In our family, life in the seventies unfolded to a revolving soundtrack of the Carpenters, Barry Manilow, and Neil Diamond. Some of my earliest memories are of my mom setting the record player needle onto vinyl just so, my dad singing and stomping to “Sweet Caroline.” I’d spend whole afternoons rifling through our album collection, pulling records from sleeves to hand to my mom. I remember one album in particular–a bespectacled, long-haired John Denver on the cover, guitar in hand–a greatest hits compilation. I may not have understood who Annie was or the significance of those country roads, but there was an earnestness to Denver’s voice that moved me even then. Listening to “Rocky Mountain High” with the kids decades later at Rocky Mountain National Park was like traveling back in time, linking past and present. Like coming full circle and going home. Wandering a few miles of RMNP’s trails, those lyrics came alive like never before. Hiking felt like catching a small glimpse of Denver’s heart.              

  1. Bear Lake Loop (0.8 miles)

If you’ve ever visited Bear Lake in late June, then you already know the truth we discovered on Day 3 of Road Trip 2015: the eponymous bear of Bear Lake might have more to do with the challenging parking conditions than any creature of the ursine variety! Still, one glimpse of beautiful Bear Lake was all it took to convince us that parking woes were a small price to pay for such beauty. We jockeyed for a stall at the Bear Lake Park and Ride (our fault for lingering over camp bacon!) and took a free park shuttle to the lake.

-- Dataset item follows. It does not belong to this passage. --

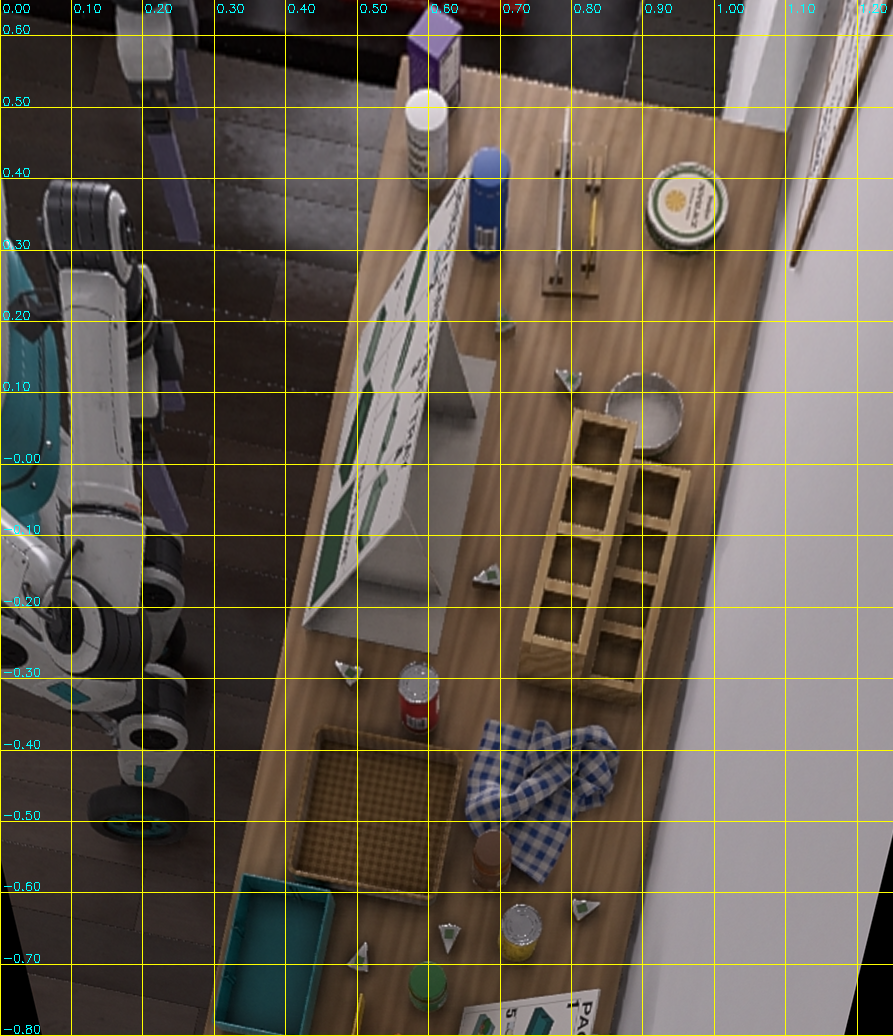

With a bevy of lovely trails and showstopping subalpine scenery to enjoy, Bear Lake is one of the most popular regions in RMNP. Crowds are something I prefer to avoid, but Bear Lake is popular for a reason: if ever there was a picture perfect postcard scene, Bear Lake is surely it. Bear Lake Loop follows the circumference of Bear Lake, offering multiple perspectives and viewing angles with an added benefit–the farther we hiked along the loop, the more the crowds diminished. And while you’re never truly alone on this trail, there are plenty of lakeside pockets and clearings to escape to, if only for a minute.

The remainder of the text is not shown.